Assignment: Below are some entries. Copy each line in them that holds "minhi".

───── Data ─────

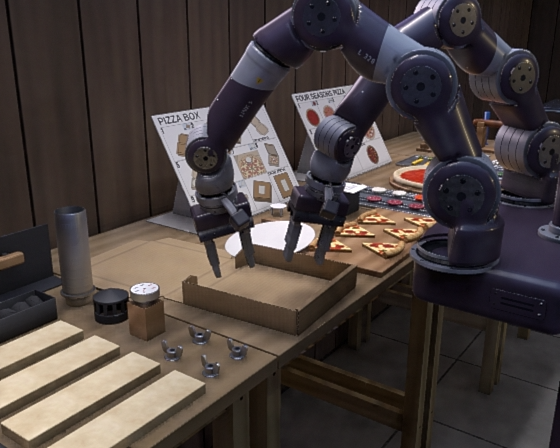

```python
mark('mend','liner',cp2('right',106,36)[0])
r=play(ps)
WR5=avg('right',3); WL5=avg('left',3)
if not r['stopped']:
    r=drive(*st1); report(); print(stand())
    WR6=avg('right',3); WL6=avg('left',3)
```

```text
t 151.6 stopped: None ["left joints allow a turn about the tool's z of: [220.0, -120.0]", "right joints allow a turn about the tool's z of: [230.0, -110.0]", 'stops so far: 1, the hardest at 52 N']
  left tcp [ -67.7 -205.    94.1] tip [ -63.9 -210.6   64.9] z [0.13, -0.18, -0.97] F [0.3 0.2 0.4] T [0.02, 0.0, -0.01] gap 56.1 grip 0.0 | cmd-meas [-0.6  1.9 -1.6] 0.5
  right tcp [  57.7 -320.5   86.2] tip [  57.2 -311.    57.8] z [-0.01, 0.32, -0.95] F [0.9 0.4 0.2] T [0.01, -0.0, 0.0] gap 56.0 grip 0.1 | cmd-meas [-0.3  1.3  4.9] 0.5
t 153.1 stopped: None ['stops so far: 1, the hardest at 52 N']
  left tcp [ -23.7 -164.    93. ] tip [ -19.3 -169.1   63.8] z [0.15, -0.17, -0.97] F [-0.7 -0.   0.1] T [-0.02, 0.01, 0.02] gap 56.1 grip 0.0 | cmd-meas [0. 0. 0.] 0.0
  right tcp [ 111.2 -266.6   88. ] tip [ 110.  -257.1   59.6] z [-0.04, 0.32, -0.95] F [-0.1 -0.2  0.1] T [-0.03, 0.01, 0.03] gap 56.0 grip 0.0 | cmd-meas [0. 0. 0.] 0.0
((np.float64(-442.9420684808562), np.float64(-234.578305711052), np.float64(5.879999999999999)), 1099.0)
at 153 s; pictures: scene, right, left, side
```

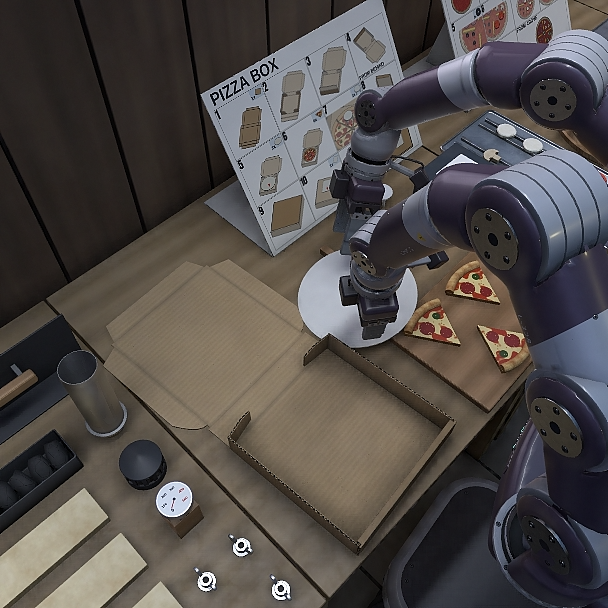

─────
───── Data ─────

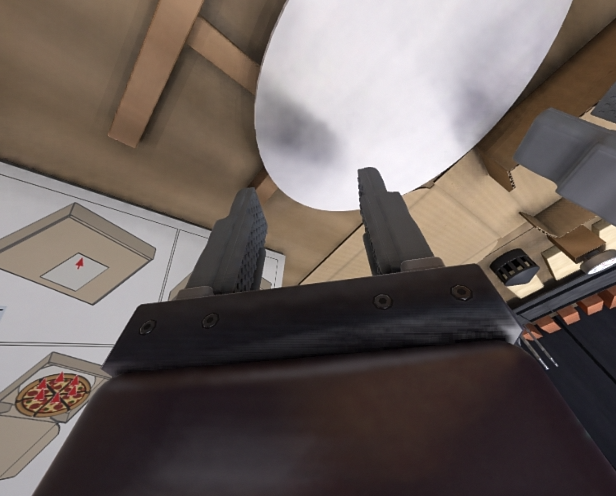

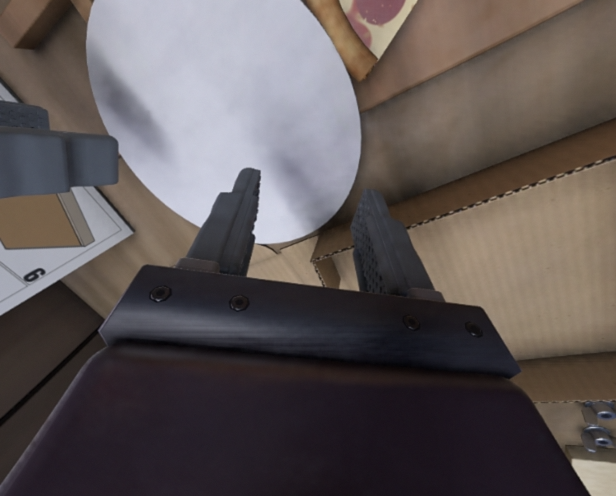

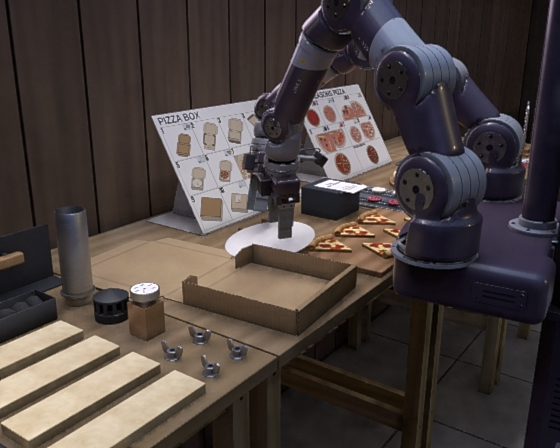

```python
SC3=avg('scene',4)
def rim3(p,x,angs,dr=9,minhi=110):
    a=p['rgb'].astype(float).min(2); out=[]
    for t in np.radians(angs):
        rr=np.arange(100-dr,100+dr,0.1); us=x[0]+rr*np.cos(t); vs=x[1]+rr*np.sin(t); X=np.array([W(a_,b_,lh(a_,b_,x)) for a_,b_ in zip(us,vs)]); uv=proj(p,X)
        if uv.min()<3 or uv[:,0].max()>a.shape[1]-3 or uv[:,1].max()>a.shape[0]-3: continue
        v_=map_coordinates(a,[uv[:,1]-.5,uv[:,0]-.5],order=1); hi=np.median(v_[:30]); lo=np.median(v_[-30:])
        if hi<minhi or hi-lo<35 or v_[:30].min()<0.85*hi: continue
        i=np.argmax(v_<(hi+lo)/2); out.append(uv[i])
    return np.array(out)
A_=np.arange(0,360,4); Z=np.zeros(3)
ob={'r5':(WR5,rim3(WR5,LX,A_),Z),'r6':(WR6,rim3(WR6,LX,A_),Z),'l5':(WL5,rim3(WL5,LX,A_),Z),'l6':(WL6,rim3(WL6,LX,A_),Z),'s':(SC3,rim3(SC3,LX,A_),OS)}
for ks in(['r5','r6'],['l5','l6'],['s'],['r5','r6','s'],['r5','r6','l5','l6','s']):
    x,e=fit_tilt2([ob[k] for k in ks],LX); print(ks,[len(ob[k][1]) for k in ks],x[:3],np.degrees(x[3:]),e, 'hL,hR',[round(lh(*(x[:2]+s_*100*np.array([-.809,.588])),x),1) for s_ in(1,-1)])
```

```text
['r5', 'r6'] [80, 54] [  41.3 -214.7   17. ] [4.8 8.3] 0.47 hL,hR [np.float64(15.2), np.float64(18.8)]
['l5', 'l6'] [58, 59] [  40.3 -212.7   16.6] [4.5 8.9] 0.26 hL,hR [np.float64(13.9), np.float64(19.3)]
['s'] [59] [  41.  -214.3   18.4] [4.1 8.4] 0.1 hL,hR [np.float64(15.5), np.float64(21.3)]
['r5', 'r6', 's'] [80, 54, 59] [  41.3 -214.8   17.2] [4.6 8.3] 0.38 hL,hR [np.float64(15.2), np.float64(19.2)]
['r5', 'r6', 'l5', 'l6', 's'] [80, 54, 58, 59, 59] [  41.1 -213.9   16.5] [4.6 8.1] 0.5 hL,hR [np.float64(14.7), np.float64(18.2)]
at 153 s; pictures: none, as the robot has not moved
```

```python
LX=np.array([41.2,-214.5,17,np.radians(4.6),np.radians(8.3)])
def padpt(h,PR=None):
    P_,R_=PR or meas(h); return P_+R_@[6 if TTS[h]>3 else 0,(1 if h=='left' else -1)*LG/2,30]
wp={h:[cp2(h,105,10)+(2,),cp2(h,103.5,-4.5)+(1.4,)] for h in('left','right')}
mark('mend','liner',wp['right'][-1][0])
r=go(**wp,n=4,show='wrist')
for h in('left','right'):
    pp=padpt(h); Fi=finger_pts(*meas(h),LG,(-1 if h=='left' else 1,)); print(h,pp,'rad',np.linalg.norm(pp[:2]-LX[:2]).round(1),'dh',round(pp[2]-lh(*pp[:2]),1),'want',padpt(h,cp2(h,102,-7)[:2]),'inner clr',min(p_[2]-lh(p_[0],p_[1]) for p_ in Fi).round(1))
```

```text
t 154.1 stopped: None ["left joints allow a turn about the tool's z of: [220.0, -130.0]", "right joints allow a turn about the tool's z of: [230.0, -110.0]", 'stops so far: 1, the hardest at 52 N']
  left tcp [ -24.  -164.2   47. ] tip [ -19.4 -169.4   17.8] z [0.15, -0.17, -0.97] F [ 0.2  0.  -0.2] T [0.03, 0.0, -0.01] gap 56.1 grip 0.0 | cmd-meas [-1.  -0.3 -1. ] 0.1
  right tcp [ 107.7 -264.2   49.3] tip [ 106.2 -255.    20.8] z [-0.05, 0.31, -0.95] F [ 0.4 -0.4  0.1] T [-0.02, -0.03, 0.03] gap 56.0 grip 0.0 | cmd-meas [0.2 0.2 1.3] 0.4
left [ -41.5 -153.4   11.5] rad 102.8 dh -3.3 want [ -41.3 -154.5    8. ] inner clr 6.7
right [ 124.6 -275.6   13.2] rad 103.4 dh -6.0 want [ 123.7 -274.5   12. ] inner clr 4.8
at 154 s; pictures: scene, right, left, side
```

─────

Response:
def rim3(p,x,angs,dr=9,minhi=110):
        if hi<minhi or hi-lo<35 or v_[:30].min()<0.85*hi: continue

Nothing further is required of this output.